Eran otros tiempos (siempre son otros tiempos), hace tanto y tanto que a veces casi pienso que me lo inventé. Entonces la noche me prendía como una antorcha. Cuando todo parecía apagarse yo brillaba. En el silencio y el reposo del mundo encontraba yo la música que marcaba mi ritmo y me ponía a bailar. Recuerdo la sonrisa perenne y la actividad (inútil sí, y qué) frenética. Puede que en el mundo diurno, con sus cláxones, sus risas estridentes, sus prisas y sus multitudes no encajase pero la noche me pertenecía.
Ahora la noche me pone triste. Ya no es como antes. Sigo sin pertenecer al día, pero he sido desterrada de la noche. Cada día, al oscurecer, siento que me quedo plantada a las puertas de la ciudadela de marfil oyendo toda la nada de dentro pero sin poder entrar.
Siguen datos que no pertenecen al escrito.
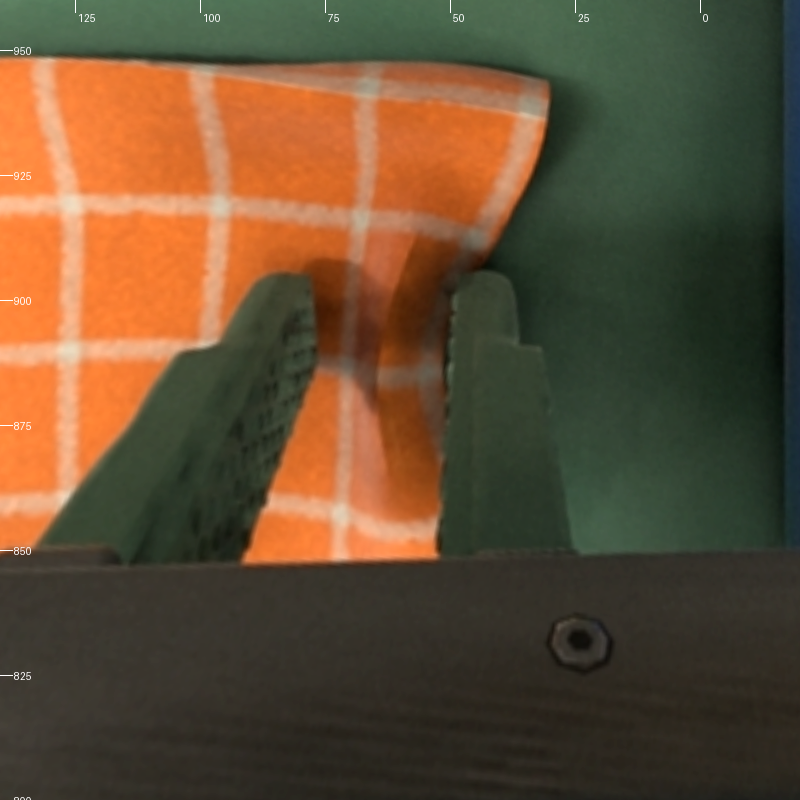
Tengo mi tiempo empeñado al imperio del sol. «Yo no quería», me digo. «No me quedó más remedio», me digo. «Tal vez no fui suficiente lista, o valiente», me digo.
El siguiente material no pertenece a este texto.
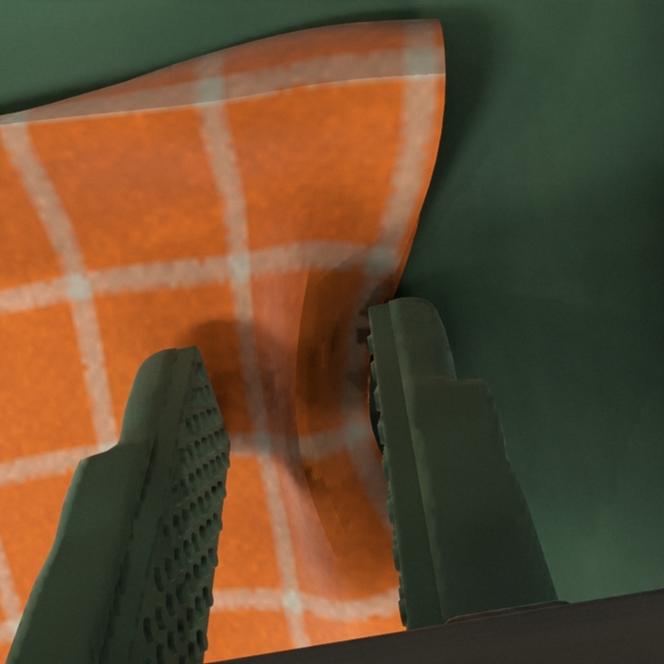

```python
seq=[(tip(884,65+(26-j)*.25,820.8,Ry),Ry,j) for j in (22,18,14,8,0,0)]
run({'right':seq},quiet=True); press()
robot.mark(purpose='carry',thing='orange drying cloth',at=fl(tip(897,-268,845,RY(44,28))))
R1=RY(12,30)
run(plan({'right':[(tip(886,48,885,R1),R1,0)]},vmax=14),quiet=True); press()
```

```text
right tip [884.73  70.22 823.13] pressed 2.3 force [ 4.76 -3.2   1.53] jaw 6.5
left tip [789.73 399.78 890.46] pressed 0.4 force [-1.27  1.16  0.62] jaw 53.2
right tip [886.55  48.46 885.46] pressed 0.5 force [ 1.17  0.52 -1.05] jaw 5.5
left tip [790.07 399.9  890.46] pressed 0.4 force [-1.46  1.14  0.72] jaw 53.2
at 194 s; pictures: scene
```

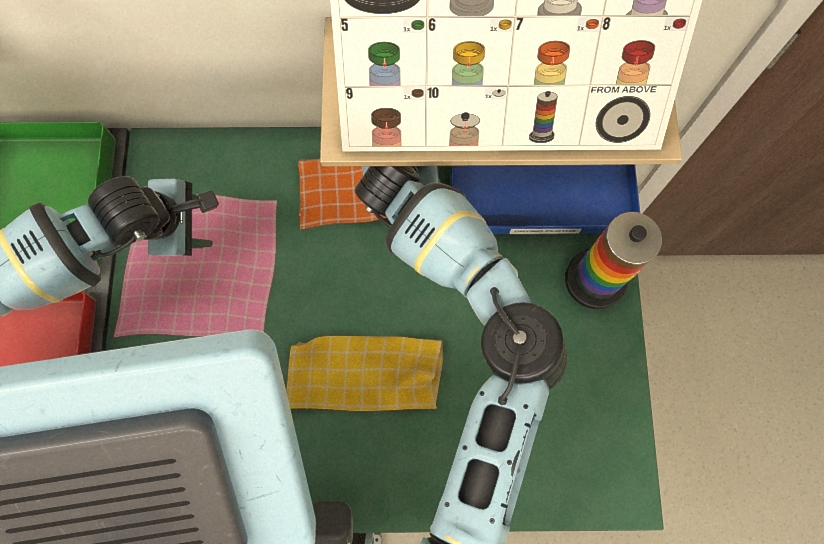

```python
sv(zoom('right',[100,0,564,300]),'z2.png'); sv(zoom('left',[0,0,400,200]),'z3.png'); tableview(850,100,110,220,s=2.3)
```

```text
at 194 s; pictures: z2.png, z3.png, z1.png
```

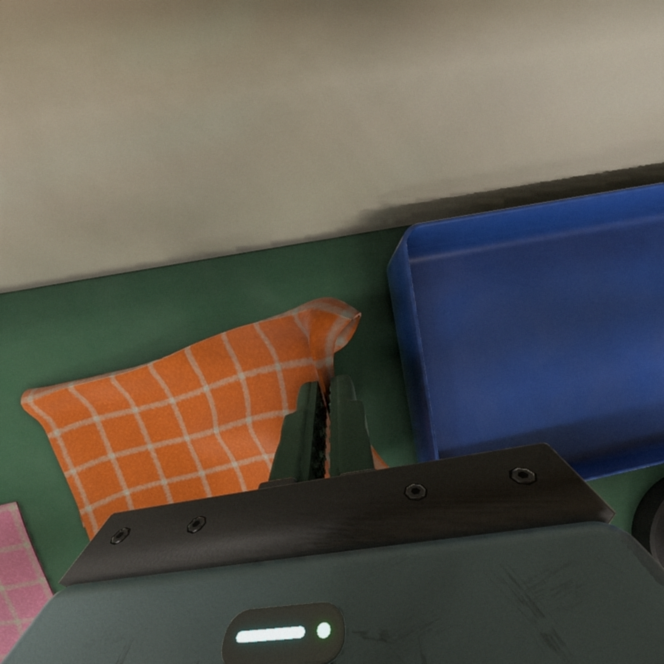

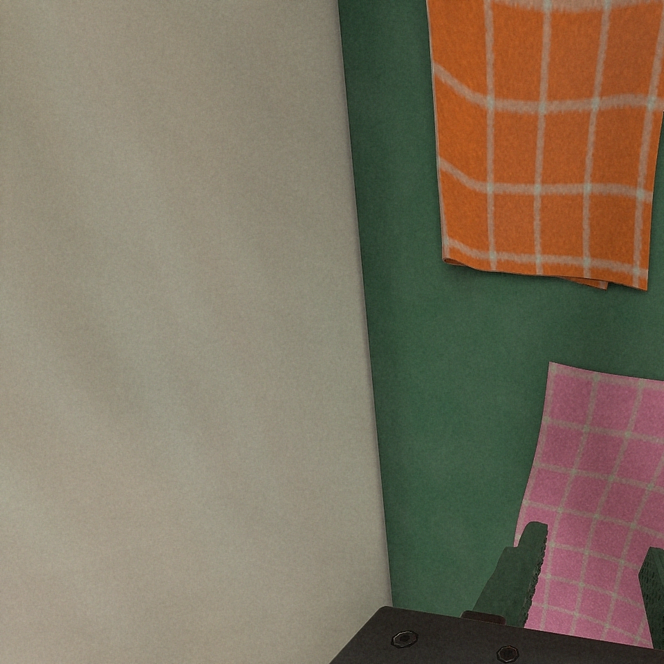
Yo lo entiendo, aunque me mate de pena. No hay manera más triste de amar que con un ojo en el reloj. Para hacerlo mal mejor quedarse con las ganas. Al menos me quedan las ganas.
Qué viva estaba. Qué hermosa era. Y qué ignorante de mi fortuna.
Desde que no soy una lechuza se me han ido achicando las alas y ya no sé volar. Y no me gusta cómo se ve el mundo desde aquí abajo.